Barone, 35, who calls himself Steve-O Gratin in the ring, declared himself Mashed Potato Wrestling Champion of the Universe after a victorious match last summer at the annual Potato Days festival in Barnesville, Minn.

A two-minute video of the match is now featured on the Web site My Favorite Minnesota (www.exploreminnesota.com/myfavoriteminnesota), a user-friendly sub-site of the state's tourism page, Explore Minnesota Tourism. Barone has also posted the video on YouTube.com.

"I'm just kind of rolling with it," Barone said. "It's just kind of funny. It's funny because you don't normally think of Minnesota as a potato state."

The potatoes, Barone said, are made from the scraps of potato plants, and are inedible for humans but are fed to local cattle after matches so they are not wasted.

Barone will be returning to the ring twice more next month, first defending his title at Clark Potato Day in Clark, S.D., on Aug. 4, then returning to the annual festival in Barnesville on Aug. 24.

And this time, he'll have more competition. In an attempt to expand the mashed potato wrestling market, Steve-O Gratin will be battling alongside characters Rowdy Roddy Potato Head, whom he defeated last year, Yukon Golden Boy and The Big Kahuna, all friends of Barone's.

But Barone said he's also thinking about stepping up his game.

"As an athletic advantage, I'd gravy up," he said, chuckling. "Just have a bottle of gravy in the corner."

The My Favorite Minnesota Web site allows state residents to upload their own content on their favorite features of Minnesota in blog-like fashion.

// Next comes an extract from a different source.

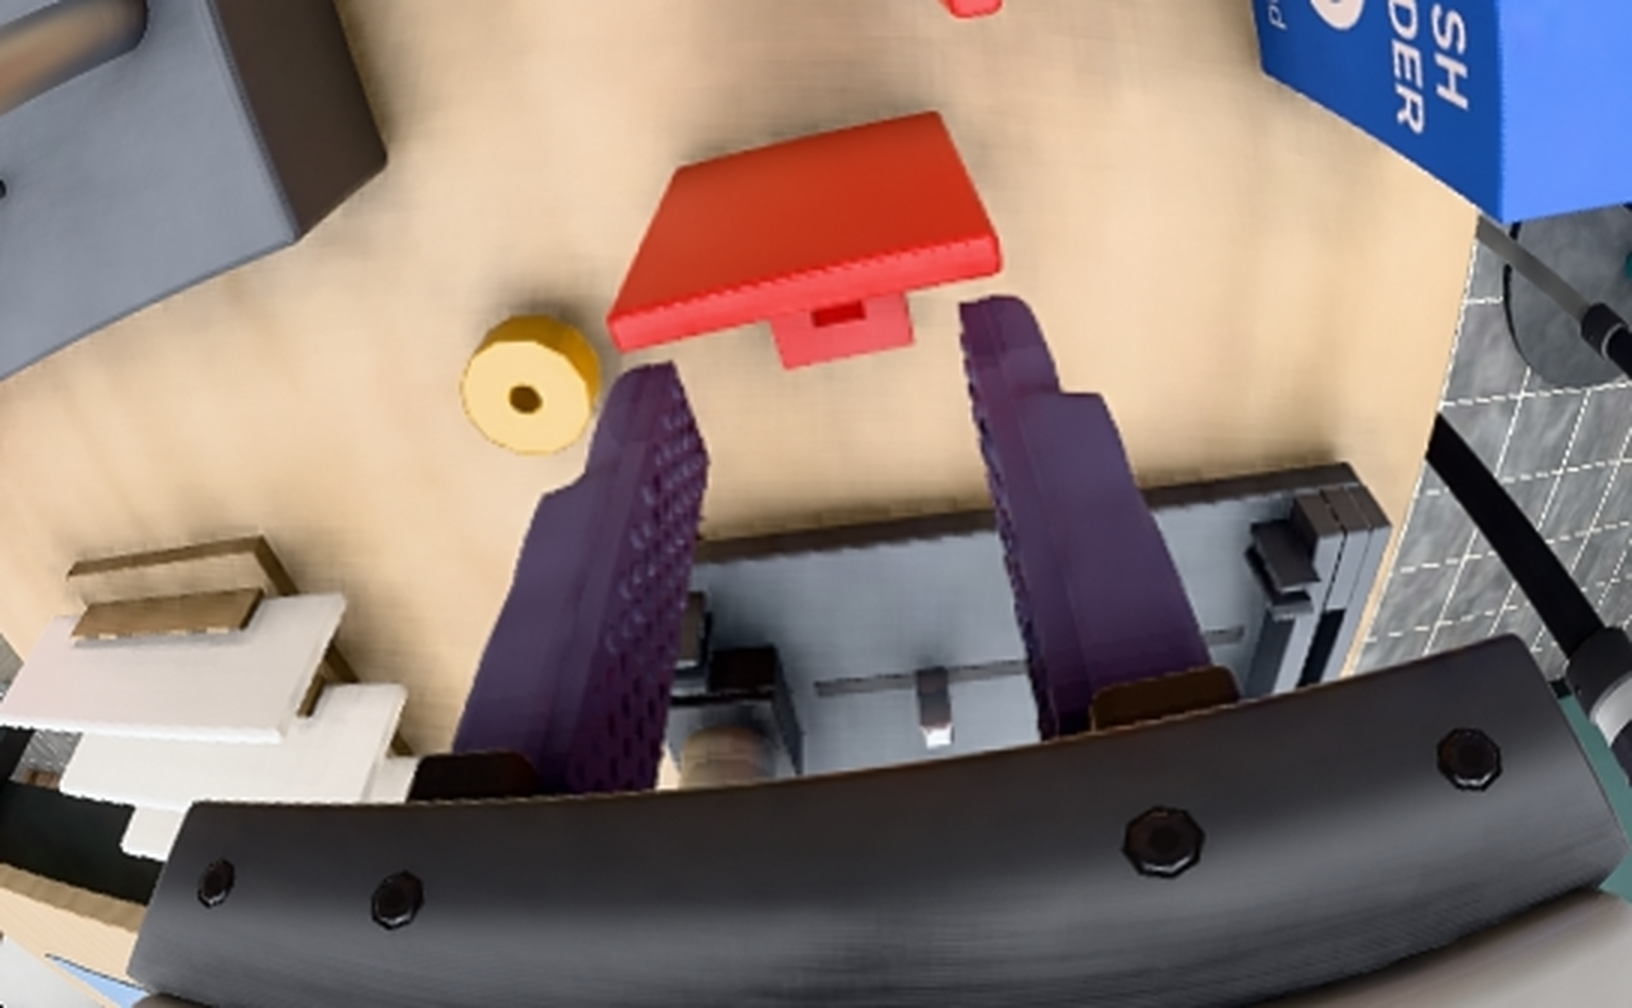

"We're asking people to create a list of their favorite things to do and places to go in Minnesota, and to provide potential travelers with ideas that are authentic and experience-based," said Leann Kispert, senior marketing manager for Explore Minnesota Tourism.

Barone, a creative content manager for the Clarity Coverdale Fury ad agency that helped launch My Favorite Minnesota, said he was asked by Explore Minnesota Tourism to compile a list of his favorite festivals in the area, one of them being Potato Days, for the site, as he knew the scene well.

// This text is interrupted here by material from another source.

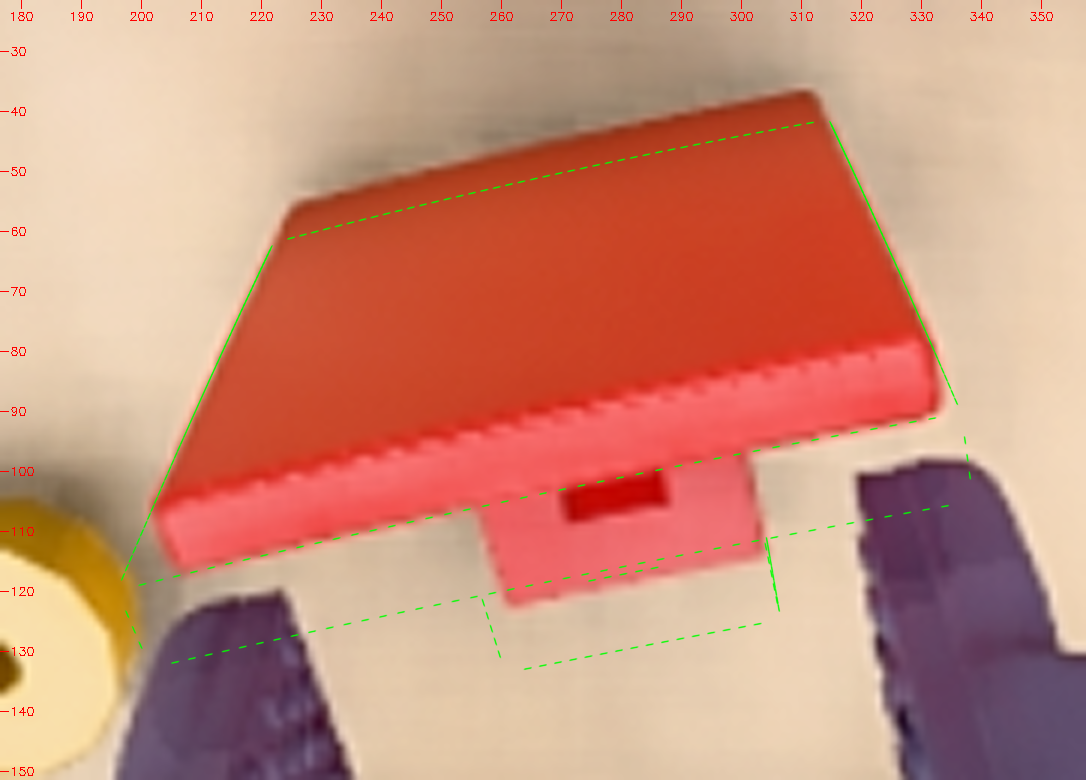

He said for years, he was a backstage caterer at several concerts and events, supplying food behind the curtains for performers.

"I'm the festival junky, I just went to these different places," he said, adding he's even working on his own site, www.mashedpotatowrestling.com, which should be up and running in the coming months.

And while he said he enjoys My Favorite Minnesota, Barone is unsure if his potato video is attracting a crowd to the state.

"I think it's more just kind of you can add your own quirky things to the Web site," he said. "No one in the tourism industry is really doing a YouTube thing on their state. I don't know if it (the potato video) is just making Minnesota a place to go or not."

But Kispert says otherwise.

"It's definitely garnered us immense attention," she said Friday. "It's by far blowing our other videos out of the water in terms of attention. It's just been a great buzz-worthy piece, and we have turned it into a (15-second) television spot that's included in a pretty heavy rotation with eight other spots. It's been aired all summer long, and either people think it's really cool or it's really gross."

And Barone said that actually diving into a 10-by-20 pit of carbohydrate mess is, indeed, gross.

"I wouldn't advise wearing shoes," he said. "It's just kind of, you plan all these moves out, but you can't because if you're wearing shoes, they just fill up with potatoes."

Although he wasn't a wrestler in high school or college, Barone, a New Jersey native, said he's enjoying the sport now. He's also hoping to attain more sponsors, and would even like to see teams formed in several states.